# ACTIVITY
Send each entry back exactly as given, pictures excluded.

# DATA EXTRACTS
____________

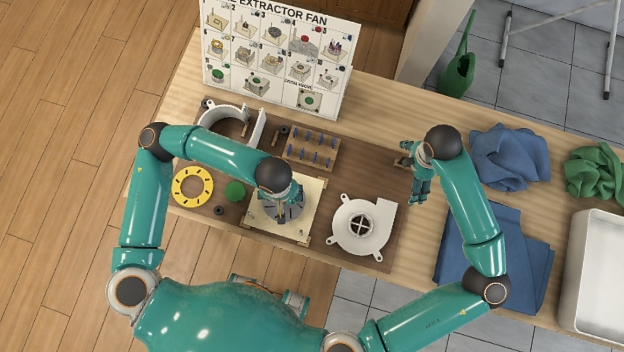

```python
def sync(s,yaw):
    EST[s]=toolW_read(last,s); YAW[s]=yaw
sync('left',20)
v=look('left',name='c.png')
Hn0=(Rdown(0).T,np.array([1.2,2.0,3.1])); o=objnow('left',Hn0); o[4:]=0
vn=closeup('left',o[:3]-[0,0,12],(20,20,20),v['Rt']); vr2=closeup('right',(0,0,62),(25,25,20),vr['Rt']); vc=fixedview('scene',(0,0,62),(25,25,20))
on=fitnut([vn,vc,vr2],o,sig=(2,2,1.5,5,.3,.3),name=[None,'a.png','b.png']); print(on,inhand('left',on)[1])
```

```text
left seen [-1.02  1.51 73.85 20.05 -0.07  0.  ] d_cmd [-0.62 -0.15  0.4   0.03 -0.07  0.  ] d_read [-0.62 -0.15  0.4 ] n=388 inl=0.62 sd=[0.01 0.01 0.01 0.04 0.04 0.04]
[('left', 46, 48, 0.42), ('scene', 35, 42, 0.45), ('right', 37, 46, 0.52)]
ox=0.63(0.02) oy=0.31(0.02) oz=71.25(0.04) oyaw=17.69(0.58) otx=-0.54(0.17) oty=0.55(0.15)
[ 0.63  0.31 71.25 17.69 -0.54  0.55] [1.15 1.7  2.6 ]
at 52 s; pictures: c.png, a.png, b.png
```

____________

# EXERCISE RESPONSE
```python
def sync(s,yaw):
    EST[s]=toolW_read(last,s); YAW[s]=yaw
sync('left',20)
v=look('left',name='c.png')
Hn0=(Rdown(0).T,np.array([1.2,2.0,3.1])); o=objnow('left',Hn0); o[4:]=0
vn=closeup('left',o[:3]-[0,0,12],(20,20,20),v['Rt']); vr2=closeup('right',(0,0,62),(25,25,20),vr['Rt']); vc=fixedview('scene',(0,0,62),(25,25,20))
on=fitnut([vn,vc,vr2],o,sig=(2,2,1.5,5,.3,.3),name=[None,'a.png','b.png']); print(on,inhand('left',on)[1])
```

```text
left seen [-1.02  1.51 73.85 20.05 -0.07  0.  ] d_cmd [-0.62 -0.15  0.4   0.03 -0.07  0.  ] d_read [-0.62 -0.15  0.4 ] n=388 inl=0.62 sd=[0.01 0.01 0.01 0.04 0.04 0.04]
[('left', 46, 48, 0.42), ('scene', 35, 42, 0.45), ('right', 37, 46, 0.52)]
ox=0.63(0.02) oy=0.31(0.02) oz=71.25(0.04) oyaw=17.69(0.58) otx=-0.54(0.17) oty=0.55(0.15)
[ 0.63  0.31 71.25 17.69 -0.54  0.55] [1.15 1.7  2.6 ]
at 52 s; pictures: c.png, a.png, b.png
```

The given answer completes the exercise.